Il appartient à la France d’exercer son influence pour amener le président Obama à inverser l’ordre des priorités qu’il a énoncées et à mettre en tête de son ordre du jour l’enclenchement d’une négociation israélo-palestinienne plutôt que le renforcement des troupes de l’OTAN en Afghanistan.
Le problème de Gaza, comme l’a dit le Président de la République, est un problème mondial, une manifestation insupportable de l’existence d’un droit international à deux vitesses. Il faut faire tomber la pression dans l’ensemble du monde arabo-musulman : c’est un préalable indispensable, une question de bon sens ! C’est ainsi que l’on asséchera le terreau du terrorisme et que l’on créera les meilleures conditions d’une normalisation avec l’Iran, d’un retrait pacifique des troupes américaines d’Irak et d’une solution politique du problème afghan.

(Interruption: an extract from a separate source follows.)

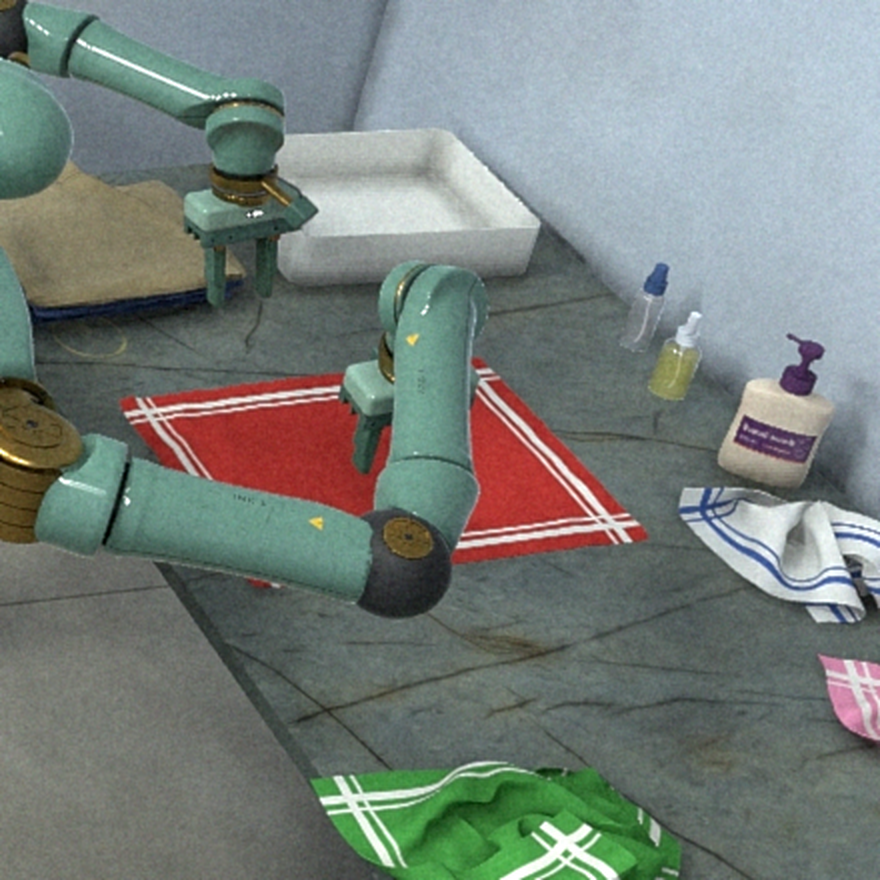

Comme l’a dit un chercheur que vous connaissez sans doute, M. Dominique Moïsi, le problème israélo-palestinien est devenu la matrice des relations internationales. Comprenons-le avant qu’il ne soit trop tard. La négociation avec l’ensemble des Palestiniens est dans l’intérêt de tous les peuples, y compris celui d’Israël. La sécurité à long terme de ce dernier est commandée par la normalisation de ses relations avec tous ses voisins, et plus généralement par la modernisation du monde arabo-musulman. Cette négociation est également dans l’intérêt de la paix et dans celui de la France, dont le projet d’Union pour la Méditerranée ne peut réussir qu’à cette condition.
Nous attendons, monsieur le ministre, de la part du Gouvernement français, moins de faux-fuyants et moins d’expressions biaisées. Vous semblez surpris par mes paroles, mais vous avez fait la déclaration suivante dans les colonnes du quotidien Le Parisien-Aujourd’hui en France, le 11 janvier : « Le Hamas représente quelque chose dans le peuple palestinien, il est donc indispensable que certains aient des contacts avec eux. » Pourquoi pas nous ?
La liberté de parole et d’action de la France sera également le plus sûr moyen de faire reculer la tentation d’importer sur notre sol le conflit du Proche-Orient et les haines fanatiques qu’il suscite. La République est une exigence dans l’ordre intérieur – M. Cambon a parlé de la laïcité –, mais c’en est aussi une dans l’ordre extérieur ! C’est l’exigence d’une parole juste et libre.